All’Auditorium Ducati di Borgo Panigale, Anpas Emilia-Romagna approva i bilanci guardando al futuro

“È stato un momento bello e importante, la dimostrazione che anche un adempimento amministrativo può diventare un’occasione per parlare di cosa ci aspettiamo per il futuro della nostra associazione e delle 109 Pubbliche Assistenze che ne fanno parte. Sono davvero molto soddisfatto, ringrazio tutti i partecipanti, in particolare la Vicepresidente della Regione Irene Priolo e l’Assessore regionale Raffaele Donini, e la Ducati che per la prima volta ci ha ospitato nella location straordinaria dell’Auditorium aziendale a Borgo Panigale, è stato molto emozionante. Ma il ringraziamento più grande lo rivolgo come sempre ai nostri volontari che sono le colonne del nostro lavoro”.

Così il Presidente di Anpas Emilia-Romagna, Iacopo Fiorentini, commenta la giornata di lavori che sabato 18 maggio si è svolto nella sede storica della casa motociclistica bolognese.
Più di 100 partecipanti, in rappresentanza di tutte le Pubbliche Assistenze emiliano-romagnole, hanno animato la mattinata ben al di là del semplice ordine del giorno, trasmettendo la percezione di un’associazione quanto mai viva e calata nella propria mission, che si riassume con l’attenzione e la vicinanza verso chi si trova nella necessità di assistenza, cure, riguardi.

È stata presentata la relazione a cura del Consiglio regionale, per poi approvare il bilancio consuntivo 2023, il bilancio preventivo 2024 e soprattutto il bilancio sociale 2023, il documento che rappresenta lo stato dell’arte di Anpas Emilia-Romagna, e che evidenzia la crescita dell’Associazione che oggi conta oltre 15.000 volontari, tra i quali anche molti giovani, che può contare su una vasta rete di collaborazioni con altre realtà del Terzo settore, Enti pubblici, ma anche realtà del mondo economico – imprenditoriale. Nel suo intervento il Presidente Fiorentini ha anche presentato i principali progetti futuri sui quali sarà impegnata l’associazione: “Di grande importanza – ha spiegato – sarà la realizzazione di un nuovo capannone per i mezzi di protezione civile a fianco della sede di Bologna, dove di fatto nascerà una piccola “cittadella Anpas”. Poi stiamo lavorando alla nuova piattaforma informatizzata di protezione civile, l’implementazione del progetto formativo Anpas Academy, un progetto di sostegno psicologico per le Pubbliche Assistenze, un tavolo regionale dedicato al contrasto della violenza di genere e altre importanti attività che puntano a sviluppare per rendere ancora migliore la nostra realtà associativa, andando sempre nella direzione di rafforzare le collaborazioni e il senso di appartenenza”.

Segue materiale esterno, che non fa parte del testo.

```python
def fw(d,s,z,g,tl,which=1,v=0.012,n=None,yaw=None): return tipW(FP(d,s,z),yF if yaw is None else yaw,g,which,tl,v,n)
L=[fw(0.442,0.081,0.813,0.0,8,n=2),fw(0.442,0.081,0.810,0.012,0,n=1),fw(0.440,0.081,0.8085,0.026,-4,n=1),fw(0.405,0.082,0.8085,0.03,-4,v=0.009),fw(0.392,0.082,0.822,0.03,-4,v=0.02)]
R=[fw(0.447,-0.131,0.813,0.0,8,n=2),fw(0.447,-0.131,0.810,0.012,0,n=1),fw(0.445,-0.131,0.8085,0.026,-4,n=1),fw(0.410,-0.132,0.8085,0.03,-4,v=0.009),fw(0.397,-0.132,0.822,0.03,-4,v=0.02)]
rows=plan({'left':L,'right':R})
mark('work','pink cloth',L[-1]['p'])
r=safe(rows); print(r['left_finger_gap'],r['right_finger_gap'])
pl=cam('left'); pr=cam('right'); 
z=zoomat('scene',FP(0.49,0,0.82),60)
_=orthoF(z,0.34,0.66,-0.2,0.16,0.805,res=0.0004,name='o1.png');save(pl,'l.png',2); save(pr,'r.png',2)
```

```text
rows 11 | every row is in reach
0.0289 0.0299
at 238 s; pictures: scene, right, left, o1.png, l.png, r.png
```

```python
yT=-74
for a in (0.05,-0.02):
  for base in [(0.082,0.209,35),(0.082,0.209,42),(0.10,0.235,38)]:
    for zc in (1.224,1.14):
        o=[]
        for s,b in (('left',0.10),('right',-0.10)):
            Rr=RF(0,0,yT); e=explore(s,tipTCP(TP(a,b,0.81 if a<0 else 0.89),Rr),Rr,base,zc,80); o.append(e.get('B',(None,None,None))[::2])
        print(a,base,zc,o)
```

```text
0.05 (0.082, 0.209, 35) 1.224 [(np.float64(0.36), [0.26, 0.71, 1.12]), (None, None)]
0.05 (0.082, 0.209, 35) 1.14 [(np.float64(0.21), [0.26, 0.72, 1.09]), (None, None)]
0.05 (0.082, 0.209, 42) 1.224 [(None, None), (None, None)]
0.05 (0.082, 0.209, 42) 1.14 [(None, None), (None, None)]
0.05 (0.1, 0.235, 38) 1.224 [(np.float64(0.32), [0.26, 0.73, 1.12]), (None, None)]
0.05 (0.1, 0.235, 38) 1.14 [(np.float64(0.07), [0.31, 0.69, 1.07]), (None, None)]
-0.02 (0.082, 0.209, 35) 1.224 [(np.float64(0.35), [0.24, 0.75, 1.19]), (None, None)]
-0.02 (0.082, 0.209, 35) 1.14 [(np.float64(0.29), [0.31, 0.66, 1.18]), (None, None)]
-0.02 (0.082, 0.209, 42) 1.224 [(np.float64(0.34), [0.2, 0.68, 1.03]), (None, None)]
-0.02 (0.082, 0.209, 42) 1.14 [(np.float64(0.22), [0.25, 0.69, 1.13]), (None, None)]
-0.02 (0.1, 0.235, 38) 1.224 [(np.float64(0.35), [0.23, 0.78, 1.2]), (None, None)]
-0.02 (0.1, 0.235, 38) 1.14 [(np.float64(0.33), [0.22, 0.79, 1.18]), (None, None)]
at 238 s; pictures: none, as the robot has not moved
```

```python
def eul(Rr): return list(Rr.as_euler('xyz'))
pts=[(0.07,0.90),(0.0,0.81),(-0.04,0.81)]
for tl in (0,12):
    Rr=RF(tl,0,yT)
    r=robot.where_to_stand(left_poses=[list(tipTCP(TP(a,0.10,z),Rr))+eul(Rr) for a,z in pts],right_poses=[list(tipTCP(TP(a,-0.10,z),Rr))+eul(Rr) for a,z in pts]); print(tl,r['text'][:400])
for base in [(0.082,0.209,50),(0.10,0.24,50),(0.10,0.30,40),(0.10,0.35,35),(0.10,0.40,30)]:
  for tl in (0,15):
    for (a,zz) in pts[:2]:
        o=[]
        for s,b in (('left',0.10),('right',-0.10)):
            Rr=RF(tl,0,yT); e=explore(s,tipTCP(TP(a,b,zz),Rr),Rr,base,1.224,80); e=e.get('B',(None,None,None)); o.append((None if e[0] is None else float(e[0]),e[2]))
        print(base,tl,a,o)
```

I documenti approvati tracciano il ritratto di una Pubblica Assistenza moderna, dinamica, in costante crescita grazie a programmi di formazione che la rendono pronta a intervenire in ogni tipo di situazione di emergenza. Un sostegno indispensabile per il sistema regionale della salute e della sicurezza, come hanno sottolineato nei loro interventi la vicepresidente della Regione Irene Priolo e l’assessore regionale alla sanità Raffaele Donini.

Sono intervenuti anche l’Assessora alle politiche del terzo settore del Comune di Bologna Erika Capasso, Chiara Longo responsabile comunicazione Ducati, Antonio Pastori coordinatore della rete regionale del 118, Lamberto Cavallari vicepresidente vicario di Anpas nazionale. Quest’ultimo ha affermato: “In Emilia-Romagna vedo un senso di appartenenza alla famiglia Anpas che non è affatto scontato, infatti nelle altre regioni spesso non è così. Siate consapevoli che questo rappresenta una grande forza: vi consente di essere in sintonia con le comunità, capirne nel profondo le esigenze e rispondere nel modo migliore”.